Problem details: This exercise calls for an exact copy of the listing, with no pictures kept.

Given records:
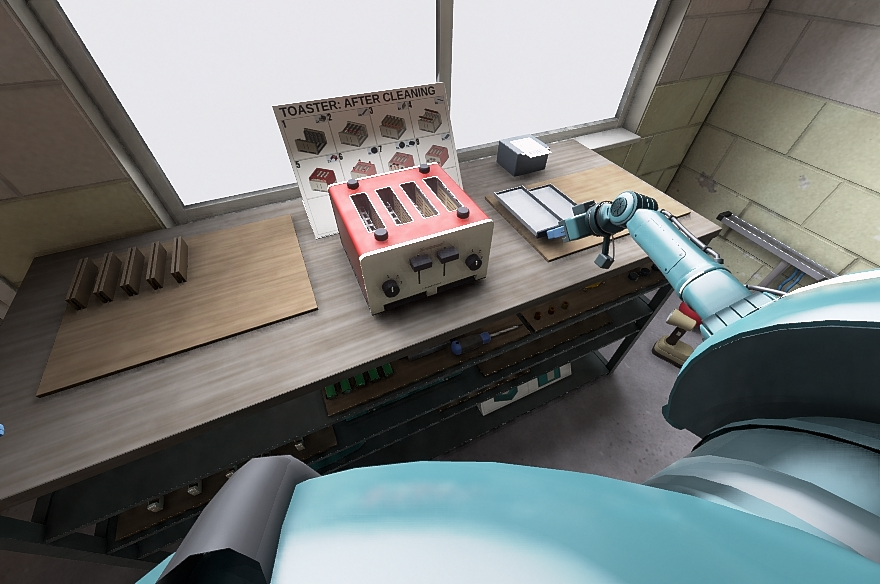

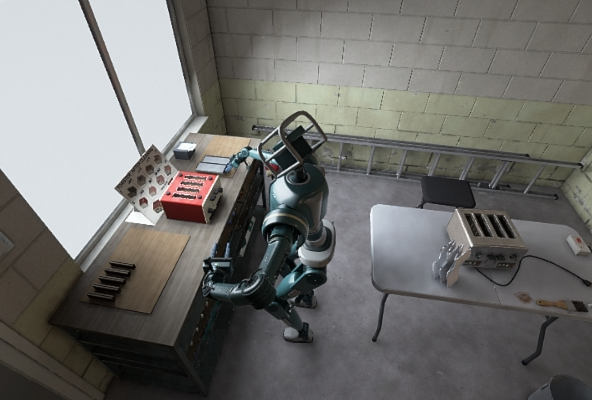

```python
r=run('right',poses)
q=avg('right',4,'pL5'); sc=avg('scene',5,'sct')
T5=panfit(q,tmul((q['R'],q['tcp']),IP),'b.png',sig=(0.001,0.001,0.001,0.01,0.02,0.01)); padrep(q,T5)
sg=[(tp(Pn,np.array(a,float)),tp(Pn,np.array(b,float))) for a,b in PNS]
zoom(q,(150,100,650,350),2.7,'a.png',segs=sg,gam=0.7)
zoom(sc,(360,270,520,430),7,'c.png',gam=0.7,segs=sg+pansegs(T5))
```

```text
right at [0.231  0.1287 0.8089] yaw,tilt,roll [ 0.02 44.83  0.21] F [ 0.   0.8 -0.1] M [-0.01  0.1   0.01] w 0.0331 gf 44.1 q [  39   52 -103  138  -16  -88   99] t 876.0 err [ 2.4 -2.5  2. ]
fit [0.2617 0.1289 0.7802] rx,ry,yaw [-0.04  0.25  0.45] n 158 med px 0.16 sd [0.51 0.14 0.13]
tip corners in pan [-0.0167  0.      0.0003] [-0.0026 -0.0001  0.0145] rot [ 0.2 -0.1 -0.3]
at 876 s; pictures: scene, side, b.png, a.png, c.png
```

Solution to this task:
```python
r=run('right',poses)
q=avg('right',4,'pL5'); sc=avg('scene',5,'sct')
T5=panfit(q,tmul((q['R'],q['tcp']),IP),'b.png',sig=(0.001,0.001,0.001,0.01,0.02,0.01)); padrep(q,T5)
sg=[(tp(Pn,np.array(a,float)),tp(Pn,np.array(b,float))) for a,b in PNS]
zoom(q,(150,100,650,350),2.7,'a.png',segs=sg,gam=0.7)
zoom(sc,(360,270,520,430),7,'c.png',gam=0.7,segs=sg+pansegs(T5))
```

```text
right at [0.231  0.1287 0.8089] yaw,tilt,roll [ 0.02 44.83  0.21] F [ 0.   0.8 -0.1] M [-0.01  0.1   0.01] w 0.0331 gf 44.1 q [  39   52 -103  138  -16  -88   99] t 876.0 err [ 2.4 -2.5  2. ]
fit [0.2617 0.1289 0.7802] rx,ry,yaw [-0.04  0.25  0.45] n 158 med px 0.16 sd [0.51 0.14 0.13]
tip corners in pan [-0.0167  0.      0.0003] [-0.0026 -0.0001  0.0145] rot [ 0.2 -0.1 -0.3]
at 876 s; pictures: scene, side, b.png, a.png, c.png
```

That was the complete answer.